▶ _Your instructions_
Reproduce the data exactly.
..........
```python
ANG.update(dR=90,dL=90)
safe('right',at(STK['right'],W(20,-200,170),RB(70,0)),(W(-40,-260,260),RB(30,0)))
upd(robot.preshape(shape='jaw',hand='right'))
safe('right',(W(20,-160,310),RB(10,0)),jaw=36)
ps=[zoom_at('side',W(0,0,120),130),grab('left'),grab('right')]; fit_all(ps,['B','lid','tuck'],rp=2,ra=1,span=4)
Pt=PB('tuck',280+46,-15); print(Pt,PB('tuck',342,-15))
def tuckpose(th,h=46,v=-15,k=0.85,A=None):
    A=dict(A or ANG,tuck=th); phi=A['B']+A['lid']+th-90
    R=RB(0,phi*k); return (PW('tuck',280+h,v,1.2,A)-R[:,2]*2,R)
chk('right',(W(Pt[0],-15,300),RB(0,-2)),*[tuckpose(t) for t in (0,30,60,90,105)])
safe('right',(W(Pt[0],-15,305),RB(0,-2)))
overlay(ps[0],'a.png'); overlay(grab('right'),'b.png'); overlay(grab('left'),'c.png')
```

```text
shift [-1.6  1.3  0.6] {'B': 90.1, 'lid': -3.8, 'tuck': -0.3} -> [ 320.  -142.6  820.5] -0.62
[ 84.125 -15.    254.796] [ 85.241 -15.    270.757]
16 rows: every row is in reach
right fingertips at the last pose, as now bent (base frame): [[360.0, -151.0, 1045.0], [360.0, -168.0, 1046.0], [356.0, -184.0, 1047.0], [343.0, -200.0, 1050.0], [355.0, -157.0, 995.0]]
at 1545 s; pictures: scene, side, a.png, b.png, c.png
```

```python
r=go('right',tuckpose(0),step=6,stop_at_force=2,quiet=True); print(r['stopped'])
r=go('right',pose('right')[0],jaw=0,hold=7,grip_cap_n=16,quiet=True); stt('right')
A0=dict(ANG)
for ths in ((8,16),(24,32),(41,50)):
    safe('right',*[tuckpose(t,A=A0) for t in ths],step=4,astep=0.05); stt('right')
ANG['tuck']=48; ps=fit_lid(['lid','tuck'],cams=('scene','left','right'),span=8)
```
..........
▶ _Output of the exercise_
```python
ANG.update(dR=90,dL=90)
safe('right',at(STK['right'],W(20,-200,170),RB(70,0)),(W(-40,-260,260),RB(30,0)))
upd(robot.preshape(shape='jaw',hand='right'))
safe('right',(W(20,-160,310),RB(10,0)),jaw=36)
ps=[zoom_at('side',W(0,0,120),130),grab('left'),grab('right')]; fit_all(ps,['B','lid','tuck'],rp=2,ra=1,span=4)
Pt=PB('tuck',280+46,-15); print(Pt,PB('tuck',342,-15))
def tuckpose(th,h=46,v=-15,k=0.85,A=None):
    A=dict(A or ANG,tuck=th); phi=A['B']+A['lid']+th-90
    R=RB(0,phi*k); return (PW('tuck',280+h,v,1.2,A)-R[:,2]*2,R)
chk('right',(W(Pt[0],-15,300),RB(0,-2)),*[tuckpose(t) for t in (0,30,60,90,105)])
safe('right',(W(Pt[0],-15,305),RB(0,-2)))
overlay(ps[0],'a.png'); overlay(grab('right'),'b.png'); overlay(grab('left'),'c.png')
```

```text
shift [-1.6  1.3  0.6] {'B': 90.1, 'lid': -3.8, 'tuck': -0.3} -> [ 320.  -142.6  820.5] -0.62
[ 84.125 -15.    254.796] [ 85.241 -15.    270.757]
16 rows: every row is in reach
right fingertips at the last pose, as now bent (base frame): [[360.0, -151.0, 1045.0], [360.0, -168.0, 1046.0], [356.0, -184.0, 1047.0], [343.0, -200.0, 1050.0], [355.0, -157.0, 995.0]]
at 1545 s; pictures: scene, side, a.png, b.png, c.png
```

```python
r=go('right',tuckpose(0),step=6,stop_at_force=2,quiet=True); print(r['stopped'])
r=go('right',pose('right')[0],jaw=0,hold=7,grip_cap_n=16,quiet=True); stt('right')
A0=dict(ANG)
for ths in ((8,16),(24,32),(41,50)):
    safe('right',*[tuckpose(t,A=A0) for t in ths],step=4,astep=0.05); stt('right')
ANG['tuck']=48; ps=fit_lid(['lid','tuck'],cams=('scene','left','right'),span=8)
```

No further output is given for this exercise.